Mode localized artificial hair sensor with enhanced linearity applied for dual-axis air flow sensing

Abstract

Abstract The weakly coupled resonators based on mode localization are promising in emerging signal measurement fields due to the verified relative mechanical sensitivity enhancement and exceptional ambient robustness. In this work, we report a novel mode localized artificial hair sensor for dual-axis air flow sensing. A new full-scale linear output metric based on differential subtraction of reciprocal amplitude ratios (SRAR) is proposed to suppress the strong inherent non-linearity of amplitude ratio-modulated output metric. The theoretical derivation of mechanical sensitivity demonstrates that the differential SRAR output is strictly linear with the square of input air flow velocity. The fabrication process based on standard deep dry silicon on glass is described and an optimized control and measurement system composed of an analog interface circuit and a digital signal processing circuit is designed for experimental performance evaluation.
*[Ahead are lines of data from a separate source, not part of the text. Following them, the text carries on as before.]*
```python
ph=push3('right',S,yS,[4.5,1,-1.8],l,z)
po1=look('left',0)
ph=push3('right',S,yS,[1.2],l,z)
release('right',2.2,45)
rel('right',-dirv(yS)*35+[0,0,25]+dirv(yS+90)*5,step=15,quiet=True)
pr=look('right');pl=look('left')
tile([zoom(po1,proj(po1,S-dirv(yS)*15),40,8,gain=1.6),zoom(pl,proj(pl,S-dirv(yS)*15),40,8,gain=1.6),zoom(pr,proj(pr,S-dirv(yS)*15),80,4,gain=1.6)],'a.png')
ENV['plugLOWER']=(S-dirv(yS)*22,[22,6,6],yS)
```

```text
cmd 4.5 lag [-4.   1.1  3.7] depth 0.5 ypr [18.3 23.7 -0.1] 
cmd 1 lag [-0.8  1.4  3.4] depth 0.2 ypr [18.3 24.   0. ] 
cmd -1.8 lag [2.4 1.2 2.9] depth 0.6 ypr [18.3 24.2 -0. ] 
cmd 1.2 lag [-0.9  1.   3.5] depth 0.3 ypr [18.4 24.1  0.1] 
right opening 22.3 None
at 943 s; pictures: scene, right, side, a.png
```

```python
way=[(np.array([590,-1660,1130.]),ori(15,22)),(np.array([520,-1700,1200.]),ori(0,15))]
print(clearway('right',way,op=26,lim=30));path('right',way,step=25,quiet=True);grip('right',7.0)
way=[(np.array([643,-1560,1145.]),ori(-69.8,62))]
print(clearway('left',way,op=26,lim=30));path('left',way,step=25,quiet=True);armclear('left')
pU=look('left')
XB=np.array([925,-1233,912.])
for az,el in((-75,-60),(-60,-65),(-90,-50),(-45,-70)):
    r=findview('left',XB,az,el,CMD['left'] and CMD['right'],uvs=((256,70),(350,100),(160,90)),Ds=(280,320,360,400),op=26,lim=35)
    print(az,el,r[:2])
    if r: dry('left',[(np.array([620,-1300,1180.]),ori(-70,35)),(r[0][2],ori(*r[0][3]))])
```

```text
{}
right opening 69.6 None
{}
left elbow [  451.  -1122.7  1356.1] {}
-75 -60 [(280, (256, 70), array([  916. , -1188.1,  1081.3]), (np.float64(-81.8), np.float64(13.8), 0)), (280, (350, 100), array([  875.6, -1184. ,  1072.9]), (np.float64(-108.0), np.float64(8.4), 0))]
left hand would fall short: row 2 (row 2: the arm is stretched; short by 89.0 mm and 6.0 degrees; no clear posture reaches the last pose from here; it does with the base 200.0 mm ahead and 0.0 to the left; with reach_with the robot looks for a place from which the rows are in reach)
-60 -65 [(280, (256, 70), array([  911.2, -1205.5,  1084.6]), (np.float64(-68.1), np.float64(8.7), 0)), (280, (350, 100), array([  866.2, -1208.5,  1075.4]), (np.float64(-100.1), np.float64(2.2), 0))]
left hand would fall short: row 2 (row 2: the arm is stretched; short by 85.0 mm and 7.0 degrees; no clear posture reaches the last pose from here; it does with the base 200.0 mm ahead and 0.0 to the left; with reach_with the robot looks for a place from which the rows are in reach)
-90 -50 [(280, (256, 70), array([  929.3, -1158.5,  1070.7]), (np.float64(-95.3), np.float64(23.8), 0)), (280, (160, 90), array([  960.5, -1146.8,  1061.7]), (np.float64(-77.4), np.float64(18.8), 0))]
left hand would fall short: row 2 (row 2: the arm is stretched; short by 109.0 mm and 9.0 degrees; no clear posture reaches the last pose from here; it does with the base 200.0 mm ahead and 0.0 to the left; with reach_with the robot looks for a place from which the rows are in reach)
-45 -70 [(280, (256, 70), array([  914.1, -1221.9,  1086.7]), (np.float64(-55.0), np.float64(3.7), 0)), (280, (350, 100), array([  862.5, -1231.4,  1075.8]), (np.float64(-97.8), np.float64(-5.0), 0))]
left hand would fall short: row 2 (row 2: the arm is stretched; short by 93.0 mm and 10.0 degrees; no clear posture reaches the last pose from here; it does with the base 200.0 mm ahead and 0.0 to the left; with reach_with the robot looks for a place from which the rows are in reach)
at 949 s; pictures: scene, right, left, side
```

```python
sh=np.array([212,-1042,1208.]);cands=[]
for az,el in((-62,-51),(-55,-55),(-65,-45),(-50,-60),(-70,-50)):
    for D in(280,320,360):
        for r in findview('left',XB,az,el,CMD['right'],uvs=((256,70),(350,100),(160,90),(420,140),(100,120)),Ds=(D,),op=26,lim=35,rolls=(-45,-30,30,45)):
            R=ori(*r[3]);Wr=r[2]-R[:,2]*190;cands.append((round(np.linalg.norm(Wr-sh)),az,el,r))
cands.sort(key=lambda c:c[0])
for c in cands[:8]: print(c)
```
The tested prototype shows an x-axis mechanical sensitivity of 5.417 × 10−2/(m s)−2 with an x-axis cross-axis coupling coefficient of 0.067 and a y-axis sensitivity of 6.212 × 10−2/(m s)−2 with a y-axis cross-axis coupling coefficient of 0.055. The comparative experiment results confirm that compared to frequency-based output and amplitude ratio-based output, the differential SRAR-based output not only promotes the relative mechanical sensitivity and linearity but also exhibits the superior bias stability, which indicates a better common-mode rejection of ambient fluctuations.